Son yirmi yılda Malezya hem gücü elinde tutmayı hem de iktidarı ele geçirmeyi amaçlayan siyasi seçkinler tarafından kutuplaşan bölünmeler etrafında yoğun seferberliğe tanık oldu. Siyasi rekabet, yıkıcı siyasi kültürü normalleştiren sıfır toplamlı bir oyuna dönüştü. Devlet, seçkinlerin himayesi, hatta iktisadi rant için bir araç olarak hizmet etmeye devam ediyor. Siyasi partiler merkezde zemin kaybederken, tabanlarını güvence altına almak için kutuplaştırıcı söylemlere ve mobilizasyona dönüyor. Siyasi seçkinler, daha geniş halk desteği kazanmak için bu ayrıştırıcı söylem ve mobilizasyon konusunda uzlaşmaya vardığında, kalıcı ayrılıklar, işbirliğini engelliyor; halkın öfkesini besliyor; çekirdek seçmenin güvensizliğini artırıyor. Koronavirüs sonrası Malezya siyasetinin bu eğilimi bozup bozmayacağını veya ülkede uzun süredir devam eden kutuplaşmayı daha da derinleştirip derinleştirmeyeceğini zaman gösterecek.

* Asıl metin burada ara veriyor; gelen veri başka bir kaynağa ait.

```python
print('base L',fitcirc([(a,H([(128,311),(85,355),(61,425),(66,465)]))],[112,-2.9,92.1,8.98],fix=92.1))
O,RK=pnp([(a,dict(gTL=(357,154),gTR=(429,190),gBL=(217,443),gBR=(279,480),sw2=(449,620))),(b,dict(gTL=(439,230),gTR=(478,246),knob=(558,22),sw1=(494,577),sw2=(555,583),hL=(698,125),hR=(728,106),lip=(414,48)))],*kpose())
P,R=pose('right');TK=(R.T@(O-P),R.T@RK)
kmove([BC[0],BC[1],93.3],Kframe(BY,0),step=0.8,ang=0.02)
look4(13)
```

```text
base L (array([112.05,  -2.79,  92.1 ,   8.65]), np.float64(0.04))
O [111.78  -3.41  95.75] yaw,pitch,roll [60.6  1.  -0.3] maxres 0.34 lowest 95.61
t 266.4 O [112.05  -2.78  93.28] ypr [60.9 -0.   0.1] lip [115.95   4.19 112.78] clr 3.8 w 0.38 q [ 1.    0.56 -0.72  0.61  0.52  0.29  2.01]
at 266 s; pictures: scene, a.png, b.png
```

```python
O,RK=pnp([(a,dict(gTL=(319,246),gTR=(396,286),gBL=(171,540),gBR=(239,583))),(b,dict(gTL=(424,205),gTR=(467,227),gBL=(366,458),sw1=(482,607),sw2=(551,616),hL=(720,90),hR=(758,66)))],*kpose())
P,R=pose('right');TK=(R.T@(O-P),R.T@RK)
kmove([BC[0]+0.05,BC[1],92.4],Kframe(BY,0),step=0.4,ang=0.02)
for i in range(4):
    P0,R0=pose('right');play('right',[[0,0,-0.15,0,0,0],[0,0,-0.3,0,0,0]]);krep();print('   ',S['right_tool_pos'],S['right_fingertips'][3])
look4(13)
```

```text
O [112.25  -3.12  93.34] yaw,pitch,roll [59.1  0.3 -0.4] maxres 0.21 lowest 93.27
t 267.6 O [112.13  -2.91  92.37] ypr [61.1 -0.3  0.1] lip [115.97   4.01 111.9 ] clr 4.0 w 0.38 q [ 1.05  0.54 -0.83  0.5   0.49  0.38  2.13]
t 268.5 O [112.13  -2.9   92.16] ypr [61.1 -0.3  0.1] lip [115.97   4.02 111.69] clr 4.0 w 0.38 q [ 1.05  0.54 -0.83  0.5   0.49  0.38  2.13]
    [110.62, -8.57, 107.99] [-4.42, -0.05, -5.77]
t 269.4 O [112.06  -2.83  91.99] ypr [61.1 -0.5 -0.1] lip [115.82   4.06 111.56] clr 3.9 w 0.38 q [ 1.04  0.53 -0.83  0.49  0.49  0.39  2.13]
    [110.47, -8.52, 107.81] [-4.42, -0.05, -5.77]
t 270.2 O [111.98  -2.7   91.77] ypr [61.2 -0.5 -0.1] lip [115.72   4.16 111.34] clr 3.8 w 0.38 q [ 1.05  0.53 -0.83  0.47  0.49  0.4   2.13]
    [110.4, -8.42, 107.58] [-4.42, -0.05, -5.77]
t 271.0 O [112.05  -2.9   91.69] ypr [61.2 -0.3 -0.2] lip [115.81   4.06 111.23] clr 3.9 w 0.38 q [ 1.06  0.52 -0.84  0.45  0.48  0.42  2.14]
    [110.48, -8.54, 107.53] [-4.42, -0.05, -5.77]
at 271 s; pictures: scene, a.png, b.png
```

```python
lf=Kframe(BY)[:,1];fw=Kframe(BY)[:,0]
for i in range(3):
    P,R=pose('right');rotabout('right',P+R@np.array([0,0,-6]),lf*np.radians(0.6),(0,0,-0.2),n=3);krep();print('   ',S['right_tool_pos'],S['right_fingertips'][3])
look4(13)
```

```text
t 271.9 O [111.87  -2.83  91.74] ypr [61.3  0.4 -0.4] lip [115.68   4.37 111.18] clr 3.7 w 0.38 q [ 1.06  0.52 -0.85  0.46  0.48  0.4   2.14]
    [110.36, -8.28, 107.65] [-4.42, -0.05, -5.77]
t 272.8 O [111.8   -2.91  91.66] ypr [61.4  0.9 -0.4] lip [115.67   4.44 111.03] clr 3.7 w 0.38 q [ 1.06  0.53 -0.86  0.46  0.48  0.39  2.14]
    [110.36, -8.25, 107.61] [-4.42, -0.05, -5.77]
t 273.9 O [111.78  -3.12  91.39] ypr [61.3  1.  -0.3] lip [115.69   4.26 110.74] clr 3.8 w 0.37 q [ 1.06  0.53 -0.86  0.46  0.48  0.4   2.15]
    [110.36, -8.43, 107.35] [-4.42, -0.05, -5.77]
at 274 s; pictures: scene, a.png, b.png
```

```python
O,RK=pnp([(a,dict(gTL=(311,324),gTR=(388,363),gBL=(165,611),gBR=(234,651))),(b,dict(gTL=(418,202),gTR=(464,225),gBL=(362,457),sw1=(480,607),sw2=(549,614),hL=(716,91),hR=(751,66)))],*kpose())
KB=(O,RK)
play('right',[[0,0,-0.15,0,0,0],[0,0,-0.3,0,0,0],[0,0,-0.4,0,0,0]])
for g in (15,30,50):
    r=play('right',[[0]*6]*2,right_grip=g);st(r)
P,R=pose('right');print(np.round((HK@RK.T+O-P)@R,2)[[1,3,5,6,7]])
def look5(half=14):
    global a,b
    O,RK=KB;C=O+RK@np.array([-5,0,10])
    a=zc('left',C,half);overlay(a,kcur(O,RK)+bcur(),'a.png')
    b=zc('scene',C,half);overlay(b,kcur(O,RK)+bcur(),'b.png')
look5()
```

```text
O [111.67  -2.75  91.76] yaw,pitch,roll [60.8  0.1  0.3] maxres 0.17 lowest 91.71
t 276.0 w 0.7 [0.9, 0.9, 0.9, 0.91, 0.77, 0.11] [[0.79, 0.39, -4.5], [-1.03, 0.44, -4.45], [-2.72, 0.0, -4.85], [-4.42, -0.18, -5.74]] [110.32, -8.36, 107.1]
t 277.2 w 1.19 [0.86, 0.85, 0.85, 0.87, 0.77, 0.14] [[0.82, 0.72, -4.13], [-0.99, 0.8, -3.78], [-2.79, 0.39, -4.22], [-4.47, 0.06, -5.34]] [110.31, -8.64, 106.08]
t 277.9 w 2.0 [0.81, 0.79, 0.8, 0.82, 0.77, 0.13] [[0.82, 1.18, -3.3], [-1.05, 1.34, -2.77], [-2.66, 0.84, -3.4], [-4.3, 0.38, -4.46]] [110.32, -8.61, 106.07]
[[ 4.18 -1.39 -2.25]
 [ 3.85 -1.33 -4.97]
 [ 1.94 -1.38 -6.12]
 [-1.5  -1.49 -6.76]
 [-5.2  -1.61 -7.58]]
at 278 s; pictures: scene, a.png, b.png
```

Bu yazı, editörlüğünü Thomas Carothers ve Andrew O’donohue’ın yaptığı “Political Polarization in South and Southeast Asia: Old Divisions, New Dangers” çalışmasında yer alan ve Carnegie Endowment’ta “Malaysia’s Political Polarization: Race, Religion, and Reform” başlığıyla yayınlanan bölümün kısaltılmış çevirisidir. Yazının giriş kısmı, Economist’te “Anwar Ibrahim becomes Malaysia’s prime minister” başlıklı yazının iki paragrafının çevirisidir. Metinde editoryal düzenleme yapılmıştır.

BRIDGET WELSH

Malezya Nottingham Üniversitesi Asya Araştırma Enstitüsü'nde fahri araştırmacı ve Ulusal Tayvan Üniversitesi'nde Hu Fu Doğu Asya Demokratik Çalışmalar Merkezi'nde kıdemli araştırma görevlisi. The End of UMNO? Essays on Malaysia’s Former Dominant Party adlı kitabın yazarı.